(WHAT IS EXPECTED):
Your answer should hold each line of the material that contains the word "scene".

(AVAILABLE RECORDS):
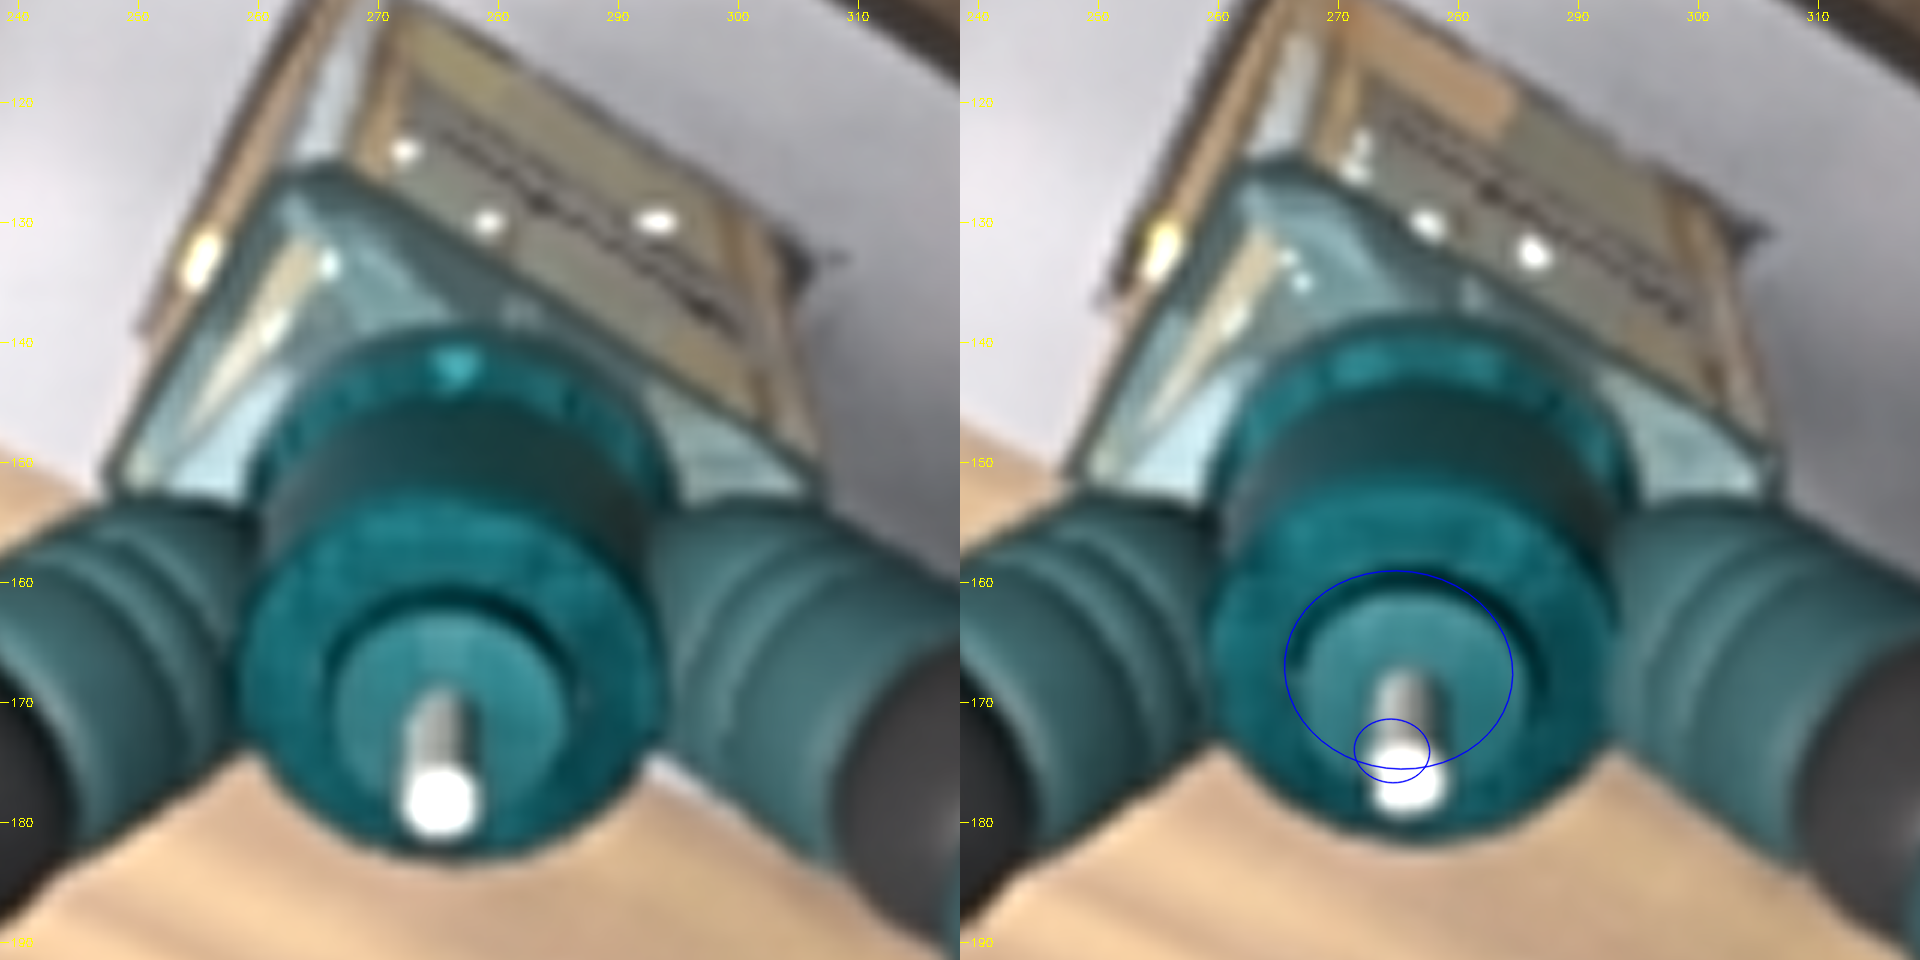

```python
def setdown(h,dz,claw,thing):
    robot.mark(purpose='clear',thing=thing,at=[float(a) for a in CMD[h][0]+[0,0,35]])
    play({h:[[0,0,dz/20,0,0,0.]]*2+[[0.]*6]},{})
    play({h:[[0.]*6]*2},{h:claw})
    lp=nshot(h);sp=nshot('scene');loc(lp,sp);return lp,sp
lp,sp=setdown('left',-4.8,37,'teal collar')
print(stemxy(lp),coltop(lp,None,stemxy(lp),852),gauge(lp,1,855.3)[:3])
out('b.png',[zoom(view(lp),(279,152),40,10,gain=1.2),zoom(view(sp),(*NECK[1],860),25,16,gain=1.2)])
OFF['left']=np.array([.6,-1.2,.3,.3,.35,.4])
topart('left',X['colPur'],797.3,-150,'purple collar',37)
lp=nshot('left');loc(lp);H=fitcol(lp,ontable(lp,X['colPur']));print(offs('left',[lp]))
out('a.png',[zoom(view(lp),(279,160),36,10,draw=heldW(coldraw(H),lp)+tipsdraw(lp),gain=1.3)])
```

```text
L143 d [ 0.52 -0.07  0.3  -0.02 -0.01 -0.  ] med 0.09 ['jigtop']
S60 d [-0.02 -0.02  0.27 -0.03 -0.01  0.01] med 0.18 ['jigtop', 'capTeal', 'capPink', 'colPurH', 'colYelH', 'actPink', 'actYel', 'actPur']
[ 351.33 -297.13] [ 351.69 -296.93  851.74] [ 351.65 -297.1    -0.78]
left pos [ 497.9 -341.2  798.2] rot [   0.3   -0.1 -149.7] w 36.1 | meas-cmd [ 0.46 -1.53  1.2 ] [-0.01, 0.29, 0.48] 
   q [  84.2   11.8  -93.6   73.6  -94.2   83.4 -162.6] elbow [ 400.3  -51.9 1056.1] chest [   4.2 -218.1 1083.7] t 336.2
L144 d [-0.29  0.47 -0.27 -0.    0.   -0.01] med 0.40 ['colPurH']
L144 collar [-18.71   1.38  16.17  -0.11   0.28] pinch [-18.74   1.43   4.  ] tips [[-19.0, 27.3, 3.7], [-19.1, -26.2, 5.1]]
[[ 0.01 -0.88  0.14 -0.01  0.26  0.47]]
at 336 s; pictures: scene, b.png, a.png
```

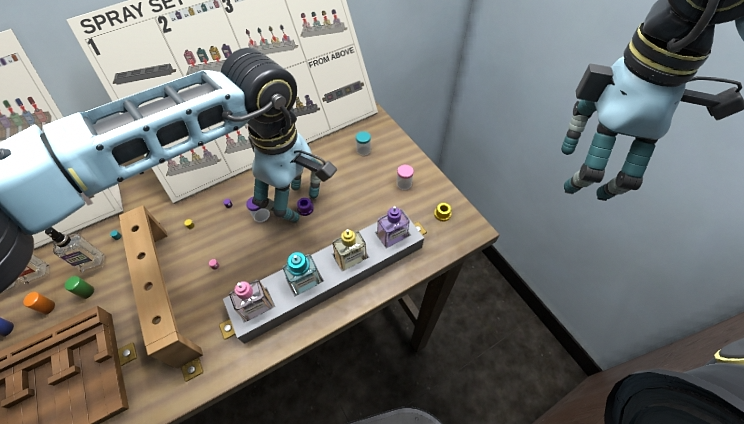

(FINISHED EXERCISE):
    lp=nshot(h);sp=nshot('scene');loc(lp,sp);return lp,sp
at 336 s; pictures: scene, b.png, a.png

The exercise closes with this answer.